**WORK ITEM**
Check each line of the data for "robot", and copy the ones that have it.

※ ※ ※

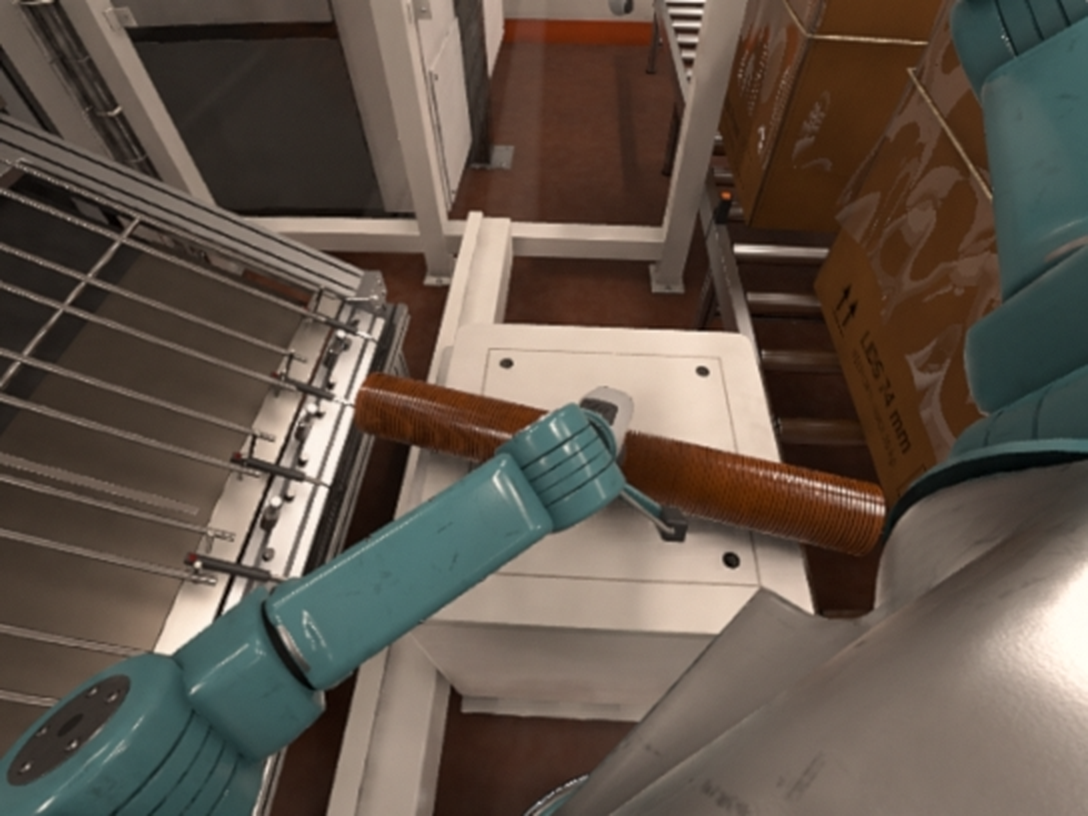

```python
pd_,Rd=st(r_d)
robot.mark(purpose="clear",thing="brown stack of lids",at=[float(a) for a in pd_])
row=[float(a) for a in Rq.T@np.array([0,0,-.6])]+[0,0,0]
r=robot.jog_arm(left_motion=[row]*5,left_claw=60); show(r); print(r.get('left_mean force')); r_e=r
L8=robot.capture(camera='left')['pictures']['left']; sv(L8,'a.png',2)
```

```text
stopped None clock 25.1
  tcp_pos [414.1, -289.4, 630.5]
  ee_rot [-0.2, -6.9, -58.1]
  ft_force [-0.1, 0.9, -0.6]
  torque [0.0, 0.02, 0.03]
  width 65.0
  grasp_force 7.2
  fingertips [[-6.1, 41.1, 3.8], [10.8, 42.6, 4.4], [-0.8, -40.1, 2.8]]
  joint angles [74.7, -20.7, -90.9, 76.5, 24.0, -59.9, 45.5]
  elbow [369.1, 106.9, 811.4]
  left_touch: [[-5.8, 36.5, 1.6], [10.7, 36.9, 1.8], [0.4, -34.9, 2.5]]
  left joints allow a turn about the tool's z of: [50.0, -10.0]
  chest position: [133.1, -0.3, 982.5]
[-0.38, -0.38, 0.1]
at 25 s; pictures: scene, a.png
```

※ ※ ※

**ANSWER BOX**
robot.mark(purpose="clear",thing="brown stack of lids",at=[float(a) for a in pd_])
r=robot.jog_arm(left_motion=[row]*5,left_claw=60); show(r); print(r.get('left_mean force')); r_e=r
L8=robot.capture(camera='left')['pictures']['left']; sv(L8,'a.png',2)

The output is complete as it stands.